Albanese Cormier Holdings, LLC and Subsidiaries NOTES TO CONSOLIDATED FINANCIAL STATEMENTS Years ended December 31, 2025 and 2024

14. Risk Management The Company is exposed to various risks of loss related to torts; thefts of, damage to and destruction of assets; errors and omissions; injuries to employees; and natural disasters. The Company maintains commercial insurance coverage covering each of those risks of loss. Management believes such coverage is sufficient to preclude any significant uninsured losses to the Company. 15. Related Party Transactions The Company sells residential real estate to company owned by an employee. Income associated with the sale of residential real estate was approximately $171,600 and $772,200 for the years ended December 31, 2025 and 2024, respectively.

The Company entered into an agreement to perform certain managerial and administrative functions for Edison Plaza Partners, LLC. Payments for services from this related entity are based on a percentage of gross rents due from various tenants. The Company leases certain real property from Edison Plaza Partners, LLC. This entity has been identified as a variable interest entity subject to consolidation with the Company and has been eliminated in the consolidated financial statements. See Note 2 for additional information. The Companies' member provides personal guarantees on certain loans. Commitments and Contingencies The Company is involved in various commitments and contingencies that arise in the normal course of operations. For additional information, see Note 1 - Concentration of Credit Risk, and Note 12 – Long-Term Debt. The Company issues letters of intent signifying a willingness to negotiate for acquisitions or dispositions during the ordinary course of our business. Such letters of intent and other arrangements are non-binding to all parties unless and until a definitive contract is entered into by the parties. Even if definitive contracts relating to the acquisition or disposition of property are entered into, these contracts generally provide the purchaser a time period to evaluate the property and conduct due diligence. The purchaser, during this time, will have the ability to terminate a contract without penalty or forfeiture of any deposit or earnest money. No assurance can be provided that any definitive contracts will be entered into with respect to any matter covered by letters of intent, or that we will consummate any transaction contemplated by a definitive contract.
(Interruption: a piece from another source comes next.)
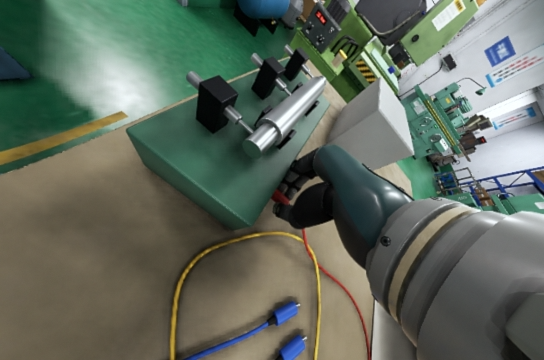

Additionally, due diligence periods for property transactions are frequently extended as needed. An acquisition or disposition of property becomes probable at the time the due diligence period expires and the definitive contract has not been terminated. Our risk is then generally extended only to any earnest money deposits associated with property acquisition contracts, and our obligation to sell under a property sales contract.